Waitkus - like Redford's character - survived. He would go on to play in the next season and all or part of five seasons after that. He died in 1972.

Steinhagen was judged insane and spent nearly three years in a state hospital where she "underwent electroconvulsive therapy to alter the chemical balance in her brain, as well as hydrotherapy and occupational therapy," the Tribune writes. Eventually considered cured, she was released and never tried for the shooting. Steinhagen settled with her parents and a sister on Chicago's Northwest side. Through the years, her parents and sister died. It is not known if Steinhagen held any job and never spoke publicly about the shooting, according to the Tribune.

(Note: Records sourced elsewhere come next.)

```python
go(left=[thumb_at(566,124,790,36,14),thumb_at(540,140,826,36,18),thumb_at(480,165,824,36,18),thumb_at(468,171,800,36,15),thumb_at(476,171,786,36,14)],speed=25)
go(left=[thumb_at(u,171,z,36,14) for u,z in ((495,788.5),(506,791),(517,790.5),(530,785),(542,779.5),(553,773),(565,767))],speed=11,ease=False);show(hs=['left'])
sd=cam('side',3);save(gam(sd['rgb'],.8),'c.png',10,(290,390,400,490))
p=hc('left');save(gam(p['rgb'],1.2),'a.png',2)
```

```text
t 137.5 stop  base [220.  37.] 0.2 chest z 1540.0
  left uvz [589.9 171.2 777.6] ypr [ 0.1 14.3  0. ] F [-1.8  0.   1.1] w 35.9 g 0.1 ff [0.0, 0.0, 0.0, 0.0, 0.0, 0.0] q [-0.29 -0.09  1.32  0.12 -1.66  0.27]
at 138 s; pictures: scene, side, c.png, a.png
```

According to the newspaper," she died December 29th at Swedish Covenant Hospital of a subdural hematoma caused by an accidental fall in her longtime home, a Cook County medical examiner spokeswoman said."

In the movie, the femme fatale was played by actress Barbara Hershey and her character commits suicide after shooting Redford's character, Roy Hobbs. The year isn ot 1949 in the reel version of the story but the 1930s and Hobbs is not an established major leaguer as Waitkus was when he was shot.

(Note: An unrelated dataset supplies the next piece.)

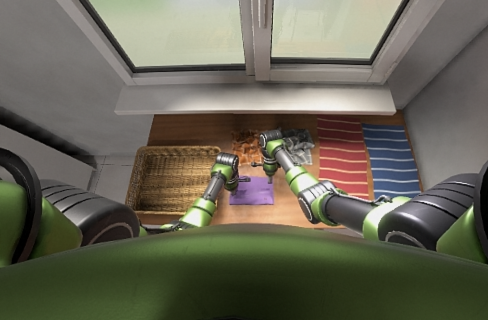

A young phenom - "the natural" - whose best years were robbed from him returns 15 years later to lead the "New York Knights" to the top of the standings. There was much more to the plot: A bat with a lightning bolt and old love who comes back into Hobbs' life, a son he never knew about and an evil team owner.

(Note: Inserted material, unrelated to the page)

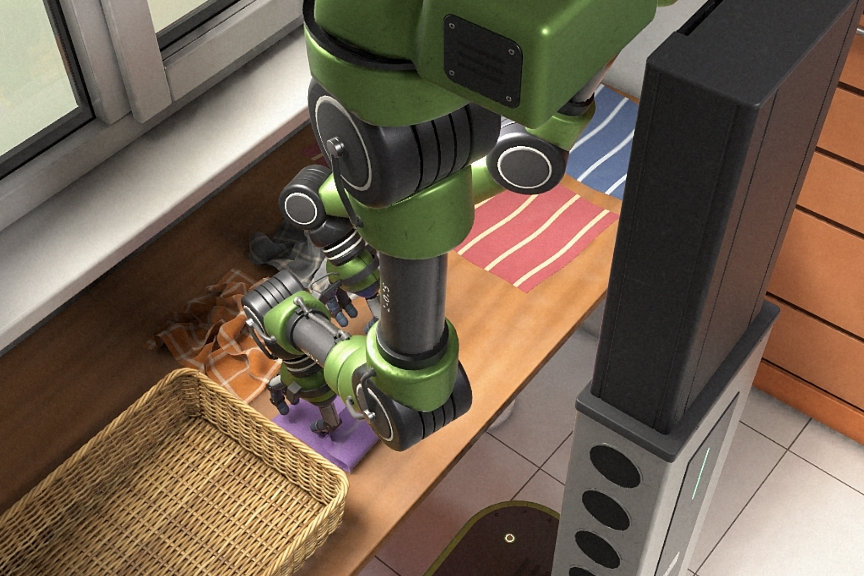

The climax is when Hobbs hits a long home run into the stadium lights - supposedly in New York City but it was actually filmed at Buffalo's since-demolished War Memorial Stadium. With lights exploding, he rounds the bases.
 
Bob Goldsborough on Ruth Ann Steinhagen's quiet life ...
Update at 2:40 p.m. ET. Waitkus Didn't Want To See Her Tried:
Bob Goldsborough, the Tribune obituaries writer who discovered that Steinhagen had died and then filed the story that has spread to other news outlets, told All Things Considered host Robert Siegel this afternoon that it was largely because of Waitkus that she was never put on trial. After Steinhagen's release from the state hospital, Goldsborough said, Waitkus had, "no interest ... in seeing her tried or seeing her prosecuted." ... "prosecutors dropped the case and made her a free woman."
Once she was back in Chicago, Steinhagen lived a quiet life. "She was scarcely seen in her neighborhood" for 60 years, Goldsborough said, "She kept as low a profile as she could."